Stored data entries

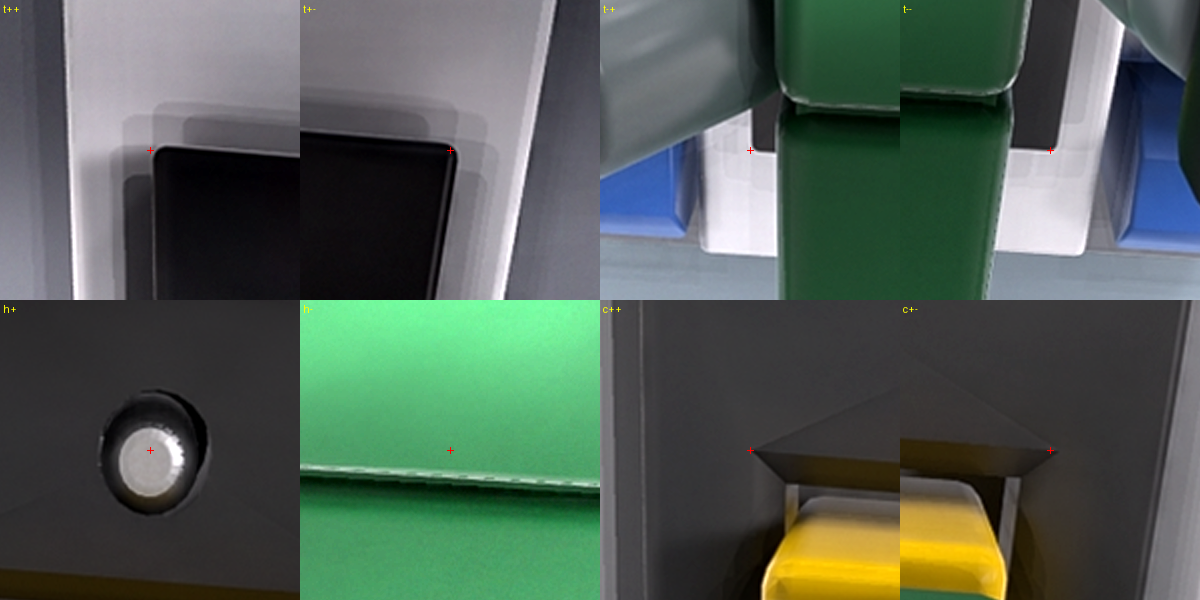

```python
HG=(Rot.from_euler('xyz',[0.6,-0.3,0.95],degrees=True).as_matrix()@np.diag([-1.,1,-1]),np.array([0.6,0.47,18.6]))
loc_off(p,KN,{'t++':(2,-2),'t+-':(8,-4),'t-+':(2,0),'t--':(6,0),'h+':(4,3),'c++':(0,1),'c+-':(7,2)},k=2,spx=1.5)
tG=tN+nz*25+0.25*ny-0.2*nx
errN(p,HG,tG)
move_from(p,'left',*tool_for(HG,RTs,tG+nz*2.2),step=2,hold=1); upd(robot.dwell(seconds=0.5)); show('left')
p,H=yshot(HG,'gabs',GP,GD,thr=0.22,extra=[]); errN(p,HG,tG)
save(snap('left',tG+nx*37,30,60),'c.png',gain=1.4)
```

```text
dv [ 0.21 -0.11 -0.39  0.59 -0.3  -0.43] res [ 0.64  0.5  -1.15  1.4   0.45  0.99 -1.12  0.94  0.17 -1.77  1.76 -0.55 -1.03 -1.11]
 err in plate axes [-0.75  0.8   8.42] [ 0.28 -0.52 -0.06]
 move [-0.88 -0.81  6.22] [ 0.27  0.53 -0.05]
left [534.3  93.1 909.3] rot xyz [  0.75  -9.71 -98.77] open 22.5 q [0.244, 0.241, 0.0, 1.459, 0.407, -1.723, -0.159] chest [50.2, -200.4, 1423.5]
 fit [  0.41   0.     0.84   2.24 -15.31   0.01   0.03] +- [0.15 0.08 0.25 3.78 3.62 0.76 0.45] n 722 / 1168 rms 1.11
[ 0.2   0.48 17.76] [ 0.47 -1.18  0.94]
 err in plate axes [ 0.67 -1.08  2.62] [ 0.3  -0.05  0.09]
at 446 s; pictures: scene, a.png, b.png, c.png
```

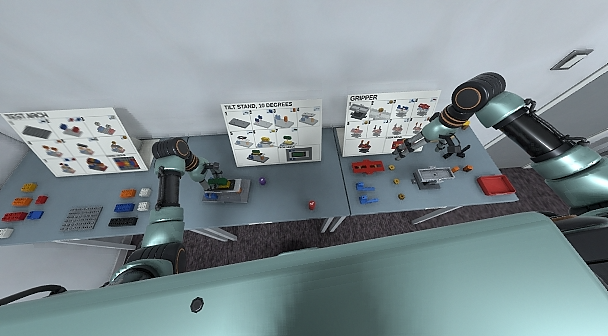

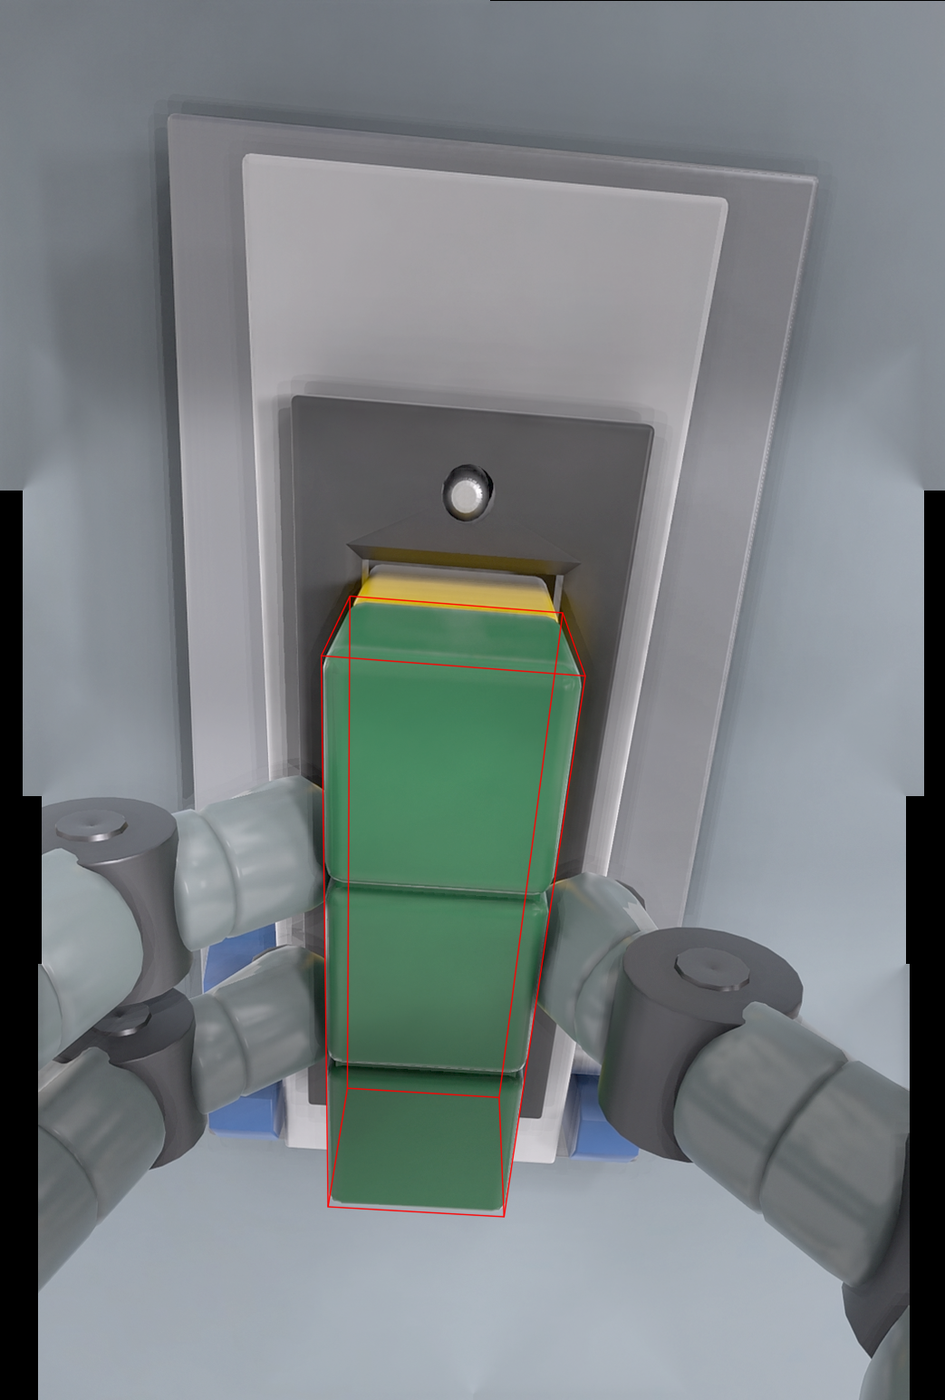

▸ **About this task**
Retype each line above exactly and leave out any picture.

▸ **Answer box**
```python
HG=(Rot.from_euler('xyz',[0.6,-0.3,0.95],degrees=True).as_matrix()@np.diag([-1.,1,-1]),np.array([0.6,0.47,18.6]))
loc_off(p,KN,{'t++':(2,-2),'t+-':(8,-4),'t-+':(2,0),'t--':(6,0),'h+':(4,3),'c++':(0,1),'c+-':(7,2)},k=2,spx=1.5)
tG=tN+nz*25+0.25*ny-0.2*nx
errN(p,HG,tG)
move_from(p,'left',*tool_for(HG,RTs,tG+nz*2.2),step=2,hold=1); upd(robot.dwell(seconds=0.5)); show('left')
p,H=yshot(HG,'gabs',GP,GD,thr=0.22,extra=[]); errN(p,HG,tG)
save(snap('left',tG+nx*37,30,60),'c.png',gain=1.4)
```

```text
dv [ 0.21 -0.11 -0.39  0.59 -0.3  -0.43] res [ 0.64  0.5  -1.15  1.4   0.45  0.99 -1.12  0.94  0.17 -1.77  1.76 -0.55 -1.03 -1.11]
 err in plate axes [-0.75  0.8   8.42] [ 0.28 -0.52 -0.06]
 move [-0.88 -0.81  6.22] [ 0.27  0.53 -0.05]
left [534.3  93.1 909.3] rot xyz [  0.75  -9.71 -98.77] open 22.5 q [0.244, 0.241, 0.0, 1.459, 0.407, -1.723, -0.159] chest [50.2, -200.4, 1423.5]
 fit [  0.41   0.     0.84   2.24 -15.31   0.01   0.03] +- [0.15 0.08 0.25 3.78 3.62 0.76 0.45] n 722 / 1168 rms 1.11
[ 0.2   0.48 17.76] [ 0.47 -1.18  0.94]
 err in plate axes [ 0.67 -1.08  2.62] [ 0.3  -0.05  0.09]
at 446 s; pictures: scene, a.png, b.png, c.png
```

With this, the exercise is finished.